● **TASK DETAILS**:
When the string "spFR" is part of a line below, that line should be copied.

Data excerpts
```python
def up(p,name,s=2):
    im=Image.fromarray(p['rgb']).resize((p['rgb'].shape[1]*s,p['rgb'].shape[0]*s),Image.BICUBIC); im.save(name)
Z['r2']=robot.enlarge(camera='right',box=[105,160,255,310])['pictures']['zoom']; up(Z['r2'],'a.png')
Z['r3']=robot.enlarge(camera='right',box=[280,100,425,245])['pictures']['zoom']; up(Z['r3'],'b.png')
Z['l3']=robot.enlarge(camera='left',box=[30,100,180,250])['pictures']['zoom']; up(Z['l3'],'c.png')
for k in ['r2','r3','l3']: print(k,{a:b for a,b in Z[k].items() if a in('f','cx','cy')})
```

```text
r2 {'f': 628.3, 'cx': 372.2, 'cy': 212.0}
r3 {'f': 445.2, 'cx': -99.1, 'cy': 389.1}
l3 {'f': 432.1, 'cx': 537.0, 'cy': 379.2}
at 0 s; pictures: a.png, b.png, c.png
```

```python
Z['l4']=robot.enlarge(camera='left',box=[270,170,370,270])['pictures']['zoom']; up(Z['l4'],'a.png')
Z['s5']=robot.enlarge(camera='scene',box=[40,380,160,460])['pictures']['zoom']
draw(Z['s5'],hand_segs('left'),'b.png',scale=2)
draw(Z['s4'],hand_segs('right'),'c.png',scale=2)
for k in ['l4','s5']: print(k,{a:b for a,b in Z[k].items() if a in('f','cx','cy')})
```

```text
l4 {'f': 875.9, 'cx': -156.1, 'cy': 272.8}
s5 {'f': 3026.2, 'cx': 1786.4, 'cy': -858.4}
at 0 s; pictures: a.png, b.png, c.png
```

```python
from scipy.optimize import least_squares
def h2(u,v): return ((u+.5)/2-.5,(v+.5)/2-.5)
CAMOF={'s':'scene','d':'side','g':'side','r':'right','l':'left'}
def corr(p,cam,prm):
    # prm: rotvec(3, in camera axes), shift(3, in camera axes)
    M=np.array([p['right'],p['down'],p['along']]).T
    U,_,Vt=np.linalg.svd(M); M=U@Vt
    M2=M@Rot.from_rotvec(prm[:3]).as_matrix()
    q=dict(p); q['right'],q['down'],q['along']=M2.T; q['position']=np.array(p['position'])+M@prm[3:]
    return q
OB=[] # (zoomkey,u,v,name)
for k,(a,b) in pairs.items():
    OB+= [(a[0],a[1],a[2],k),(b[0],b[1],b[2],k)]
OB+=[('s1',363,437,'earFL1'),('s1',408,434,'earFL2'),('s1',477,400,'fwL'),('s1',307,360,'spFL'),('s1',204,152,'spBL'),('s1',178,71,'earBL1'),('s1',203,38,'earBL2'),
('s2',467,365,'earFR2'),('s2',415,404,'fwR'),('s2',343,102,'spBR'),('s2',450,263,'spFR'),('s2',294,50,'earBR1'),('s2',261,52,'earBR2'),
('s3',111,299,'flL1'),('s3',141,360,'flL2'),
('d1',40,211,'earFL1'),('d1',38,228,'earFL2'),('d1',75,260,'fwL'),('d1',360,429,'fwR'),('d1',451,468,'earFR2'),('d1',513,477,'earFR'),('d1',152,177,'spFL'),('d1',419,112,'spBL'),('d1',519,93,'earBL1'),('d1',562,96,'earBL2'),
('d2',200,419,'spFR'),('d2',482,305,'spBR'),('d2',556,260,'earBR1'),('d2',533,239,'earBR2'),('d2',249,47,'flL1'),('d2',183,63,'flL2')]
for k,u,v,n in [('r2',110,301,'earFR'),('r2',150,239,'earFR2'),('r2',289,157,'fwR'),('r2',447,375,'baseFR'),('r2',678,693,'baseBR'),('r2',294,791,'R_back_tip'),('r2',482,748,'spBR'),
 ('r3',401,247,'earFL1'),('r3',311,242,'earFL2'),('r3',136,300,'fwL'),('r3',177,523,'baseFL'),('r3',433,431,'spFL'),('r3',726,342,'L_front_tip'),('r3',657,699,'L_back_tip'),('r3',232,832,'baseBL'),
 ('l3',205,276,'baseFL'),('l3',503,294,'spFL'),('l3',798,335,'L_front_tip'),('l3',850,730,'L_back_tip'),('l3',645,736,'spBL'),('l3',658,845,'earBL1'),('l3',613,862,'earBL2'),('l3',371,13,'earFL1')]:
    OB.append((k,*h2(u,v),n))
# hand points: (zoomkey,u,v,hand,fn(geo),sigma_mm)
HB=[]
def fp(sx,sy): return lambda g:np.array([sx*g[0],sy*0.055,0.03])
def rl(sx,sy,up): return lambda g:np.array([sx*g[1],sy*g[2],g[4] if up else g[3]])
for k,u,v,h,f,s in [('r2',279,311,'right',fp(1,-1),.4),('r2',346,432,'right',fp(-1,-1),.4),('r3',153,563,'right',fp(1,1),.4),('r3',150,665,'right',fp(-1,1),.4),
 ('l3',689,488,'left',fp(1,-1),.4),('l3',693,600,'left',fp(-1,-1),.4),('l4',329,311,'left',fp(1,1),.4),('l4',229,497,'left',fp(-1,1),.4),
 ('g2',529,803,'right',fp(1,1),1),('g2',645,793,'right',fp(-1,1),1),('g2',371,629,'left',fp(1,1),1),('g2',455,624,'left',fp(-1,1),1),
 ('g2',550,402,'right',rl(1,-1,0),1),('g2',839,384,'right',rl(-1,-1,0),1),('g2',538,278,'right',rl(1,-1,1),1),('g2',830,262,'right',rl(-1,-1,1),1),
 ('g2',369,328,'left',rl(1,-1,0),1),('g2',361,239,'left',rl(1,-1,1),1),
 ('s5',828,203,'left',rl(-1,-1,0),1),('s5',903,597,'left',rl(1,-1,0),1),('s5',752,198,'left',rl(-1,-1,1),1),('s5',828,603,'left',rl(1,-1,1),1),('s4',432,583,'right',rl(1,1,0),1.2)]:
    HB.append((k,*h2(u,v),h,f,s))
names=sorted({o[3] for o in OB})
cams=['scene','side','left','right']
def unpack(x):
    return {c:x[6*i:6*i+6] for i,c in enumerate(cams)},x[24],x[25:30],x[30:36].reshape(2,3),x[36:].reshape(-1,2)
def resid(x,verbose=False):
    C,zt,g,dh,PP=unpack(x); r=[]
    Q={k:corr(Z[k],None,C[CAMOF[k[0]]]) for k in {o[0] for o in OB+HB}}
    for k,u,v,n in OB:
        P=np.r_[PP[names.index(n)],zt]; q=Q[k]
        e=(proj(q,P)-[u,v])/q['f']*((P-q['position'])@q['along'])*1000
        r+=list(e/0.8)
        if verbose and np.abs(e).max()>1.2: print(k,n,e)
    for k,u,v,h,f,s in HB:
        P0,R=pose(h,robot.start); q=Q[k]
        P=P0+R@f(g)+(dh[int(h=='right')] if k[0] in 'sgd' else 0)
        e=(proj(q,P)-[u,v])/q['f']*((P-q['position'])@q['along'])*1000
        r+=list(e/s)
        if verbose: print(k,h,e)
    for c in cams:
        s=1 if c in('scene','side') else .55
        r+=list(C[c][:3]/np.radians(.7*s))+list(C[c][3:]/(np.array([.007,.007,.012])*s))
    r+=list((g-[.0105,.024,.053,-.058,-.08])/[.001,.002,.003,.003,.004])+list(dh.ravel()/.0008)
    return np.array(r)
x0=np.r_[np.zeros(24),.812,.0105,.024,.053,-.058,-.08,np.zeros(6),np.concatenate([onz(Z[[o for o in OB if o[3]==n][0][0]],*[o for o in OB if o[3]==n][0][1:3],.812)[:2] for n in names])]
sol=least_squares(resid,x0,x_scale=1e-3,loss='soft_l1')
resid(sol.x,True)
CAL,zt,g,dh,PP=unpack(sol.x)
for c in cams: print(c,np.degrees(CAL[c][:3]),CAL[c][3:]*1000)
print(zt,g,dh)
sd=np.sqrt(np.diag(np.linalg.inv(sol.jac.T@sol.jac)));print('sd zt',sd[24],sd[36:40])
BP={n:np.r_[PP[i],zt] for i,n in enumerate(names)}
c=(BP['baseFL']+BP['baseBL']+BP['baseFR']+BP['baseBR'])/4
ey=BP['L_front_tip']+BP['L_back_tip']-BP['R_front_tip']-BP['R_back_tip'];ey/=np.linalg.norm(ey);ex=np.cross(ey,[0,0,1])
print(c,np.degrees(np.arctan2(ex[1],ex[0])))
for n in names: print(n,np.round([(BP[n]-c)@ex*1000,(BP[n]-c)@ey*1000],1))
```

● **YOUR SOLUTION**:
('s2',467,365,'earFR2'),('s2',415,404,'fwR'),('s2',343,102,'spBR'),('s2',450,263,'spFR'),('s2',294,50,'earBR1'),('s2',261,52,'earBR2'),
('d2',200,419,'spFR'),('d2',482,305,'spBR'),('d2',556,260,'earBR1'),('d2',533,239,'earBR2'),('d2',249,47,'flL1'),('d2',183,63,'flL2')]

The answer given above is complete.